Vietnam on famil, en famille
|Playing with restaurant staff at Temple Club, Saigon.|
It's not often I do a blog about the family, mainly because the term 'mummy blogger' makes me cringe, and also because I think most people would be bored with twee tails of my junior assistant. But if you're not, here goes:
Living in Australia and wanting to holiday with kids, conventional wisdom says you holiday either at your local beach, in Queensland or, further afield, in Bali or Fiji. Lovely places all of them, but hello? How limited is that?
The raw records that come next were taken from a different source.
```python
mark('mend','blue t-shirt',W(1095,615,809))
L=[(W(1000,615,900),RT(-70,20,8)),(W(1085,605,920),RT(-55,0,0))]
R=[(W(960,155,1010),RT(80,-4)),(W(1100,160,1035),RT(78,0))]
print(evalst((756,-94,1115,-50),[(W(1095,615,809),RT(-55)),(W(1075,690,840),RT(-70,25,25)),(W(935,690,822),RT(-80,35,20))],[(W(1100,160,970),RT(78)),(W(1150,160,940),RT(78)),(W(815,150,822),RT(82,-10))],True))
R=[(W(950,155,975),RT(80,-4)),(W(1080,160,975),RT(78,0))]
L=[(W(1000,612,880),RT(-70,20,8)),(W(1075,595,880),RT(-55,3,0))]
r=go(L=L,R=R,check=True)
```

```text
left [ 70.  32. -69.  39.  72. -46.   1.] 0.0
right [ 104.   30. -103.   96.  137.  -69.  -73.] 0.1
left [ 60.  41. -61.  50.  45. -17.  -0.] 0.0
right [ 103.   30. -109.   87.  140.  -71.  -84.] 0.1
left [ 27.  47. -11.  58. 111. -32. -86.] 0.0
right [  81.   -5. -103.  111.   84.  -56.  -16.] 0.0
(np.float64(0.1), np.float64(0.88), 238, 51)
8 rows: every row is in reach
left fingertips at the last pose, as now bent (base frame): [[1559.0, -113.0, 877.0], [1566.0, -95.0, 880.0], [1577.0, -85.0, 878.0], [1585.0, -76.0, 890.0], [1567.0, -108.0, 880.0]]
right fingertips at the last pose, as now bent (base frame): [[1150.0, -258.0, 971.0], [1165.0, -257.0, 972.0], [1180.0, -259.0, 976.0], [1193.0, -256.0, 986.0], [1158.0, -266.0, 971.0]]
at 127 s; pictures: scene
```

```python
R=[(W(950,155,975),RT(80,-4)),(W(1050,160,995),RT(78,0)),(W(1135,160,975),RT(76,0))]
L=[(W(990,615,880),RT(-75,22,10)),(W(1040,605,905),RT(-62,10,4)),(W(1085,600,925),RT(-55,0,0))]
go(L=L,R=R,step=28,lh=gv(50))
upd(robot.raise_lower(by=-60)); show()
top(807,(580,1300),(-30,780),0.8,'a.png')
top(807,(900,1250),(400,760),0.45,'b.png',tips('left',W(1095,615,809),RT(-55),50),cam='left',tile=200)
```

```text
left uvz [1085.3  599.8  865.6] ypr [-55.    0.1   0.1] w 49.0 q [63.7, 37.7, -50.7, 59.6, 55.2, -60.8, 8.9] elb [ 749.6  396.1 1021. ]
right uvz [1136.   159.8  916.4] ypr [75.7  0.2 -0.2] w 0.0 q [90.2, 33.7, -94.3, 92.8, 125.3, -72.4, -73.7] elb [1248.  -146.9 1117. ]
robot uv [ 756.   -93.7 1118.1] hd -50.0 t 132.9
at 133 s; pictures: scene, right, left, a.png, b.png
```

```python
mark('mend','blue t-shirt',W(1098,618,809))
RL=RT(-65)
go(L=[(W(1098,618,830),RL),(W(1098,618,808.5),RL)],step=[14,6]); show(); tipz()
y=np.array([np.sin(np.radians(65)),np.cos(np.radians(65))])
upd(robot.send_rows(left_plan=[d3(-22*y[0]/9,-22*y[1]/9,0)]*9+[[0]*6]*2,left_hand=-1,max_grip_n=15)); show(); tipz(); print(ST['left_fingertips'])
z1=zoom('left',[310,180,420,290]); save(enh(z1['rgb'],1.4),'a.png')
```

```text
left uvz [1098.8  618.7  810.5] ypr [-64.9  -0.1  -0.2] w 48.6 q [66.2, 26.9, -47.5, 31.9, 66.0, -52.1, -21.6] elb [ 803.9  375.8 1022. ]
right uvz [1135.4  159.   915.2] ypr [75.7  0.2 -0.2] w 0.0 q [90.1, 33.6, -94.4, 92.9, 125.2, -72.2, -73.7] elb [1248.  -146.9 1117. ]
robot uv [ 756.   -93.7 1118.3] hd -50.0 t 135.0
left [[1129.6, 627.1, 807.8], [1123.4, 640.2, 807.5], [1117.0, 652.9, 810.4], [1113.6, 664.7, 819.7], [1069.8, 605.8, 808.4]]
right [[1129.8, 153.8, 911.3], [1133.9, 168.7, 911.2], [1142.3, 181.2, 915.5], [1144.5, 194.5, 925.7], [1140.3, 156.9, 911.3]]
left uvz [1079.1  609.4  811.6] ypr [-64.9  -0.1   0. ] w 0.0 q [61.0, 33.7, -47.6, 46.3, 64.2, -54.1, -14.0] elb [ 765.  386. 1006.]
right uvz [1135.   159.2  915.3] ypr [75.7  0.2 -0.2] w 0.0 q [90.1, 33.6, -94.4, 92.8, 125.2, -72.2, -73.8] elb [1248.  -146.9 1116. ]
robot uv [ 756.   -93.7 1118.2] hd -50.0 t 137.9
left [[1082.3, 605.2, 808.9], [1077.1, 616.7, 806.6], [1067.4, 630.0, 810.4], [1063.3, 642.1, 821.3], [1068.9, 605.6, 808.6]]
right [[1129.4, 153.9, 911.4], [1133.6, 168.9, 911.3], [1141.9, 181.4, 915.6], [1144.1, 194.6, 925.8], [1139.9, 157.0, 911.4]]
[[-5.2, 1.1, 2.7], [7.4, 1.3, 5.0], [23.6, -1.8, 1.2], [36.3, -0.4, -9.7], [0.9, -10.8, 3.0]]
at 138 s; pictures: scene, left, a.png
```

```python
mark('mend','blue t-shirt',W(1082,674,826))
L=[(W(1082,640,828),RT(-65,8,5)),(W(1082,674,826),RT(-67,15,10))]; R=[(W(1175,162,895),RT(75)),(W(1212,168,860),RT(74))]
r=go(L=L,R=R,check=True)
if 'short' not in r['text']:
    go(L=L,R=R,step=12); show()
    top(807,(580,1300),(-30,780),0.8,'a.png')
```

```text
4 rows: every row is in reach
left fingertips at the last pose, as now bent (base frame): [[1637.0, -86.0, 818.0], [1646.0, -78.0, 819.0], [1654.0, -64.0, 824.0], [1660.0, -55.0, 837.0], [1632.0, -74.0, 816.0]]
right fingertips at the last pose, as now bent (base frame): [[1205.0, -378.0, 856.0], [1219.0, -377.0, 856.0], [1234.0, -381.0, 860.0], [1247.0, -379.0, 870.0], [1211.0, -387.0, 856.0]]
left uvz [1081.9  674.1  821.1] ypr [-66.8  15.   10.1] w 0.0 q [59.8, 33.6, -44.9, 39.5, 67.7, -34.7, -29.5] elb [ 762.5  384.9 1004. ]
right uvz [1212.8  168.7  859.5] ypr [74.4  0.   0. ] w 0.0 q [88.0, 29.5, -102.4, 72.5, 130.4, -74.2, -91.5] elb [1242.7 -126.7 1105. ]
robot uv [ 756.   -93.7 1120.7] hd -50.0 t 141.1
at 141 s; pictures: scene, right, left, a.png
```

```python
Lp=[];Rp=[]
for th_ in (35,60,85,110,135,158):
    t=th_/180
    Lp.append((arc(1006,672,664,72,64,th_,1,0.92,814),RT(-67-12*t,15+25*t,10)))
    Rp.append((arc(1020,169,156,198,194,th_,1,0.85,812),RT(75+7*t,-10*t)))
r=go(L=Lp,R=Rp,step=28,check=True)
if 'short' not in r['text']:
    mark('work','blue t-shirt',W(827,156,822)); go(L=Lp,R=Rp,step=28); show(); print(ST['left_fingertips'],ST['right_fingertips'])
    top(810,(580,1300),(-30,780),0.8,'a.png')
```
What little advice I read about babies and Vietnam was a truism in the Lonely Planet that the main problem is controlling what they put in their mouths.
So true, especially when I watched her throw her dummy onto the ground in Saigon's main wet (very wet) fish market. A kind trader hosed the dummy down with cold water and then watched carefully to see if I'd reinsert. I diverted the awkward situation by pausing to give the baby a drink of water after thanking the trader and walking off, mid-drink.
Fiji trades on its affinity with children: the same should be said for Vietnam. The staff on Vietnam Airlines played with her curls incessantly, taking lots of photos and trying to stuff her with chocolate cake, and it was no different throughout the country. As another traveller said to me recently, "Asia is far more patient with children than our Western countries."
|Chilling out in a bassinet aboard the Vietnam |
Airways flight to Saigon (Ho Chi Minh City).
I stayed in four and five-star hotels, so paid accordingl: the going rate for babysitters was $8/hour, comparable to Bali's five-star hotel rates. Thanks to the three-hour time difference, the baby slept around 7 or 8pm, as the sun was going down, and I organised babysitters to co-incide when she'd be sleeping: easier on her, easier on them. I also spotted plenty of shops in the big cities selling bottles, dummies, wipes and nappies: babies are big business in Vietnam.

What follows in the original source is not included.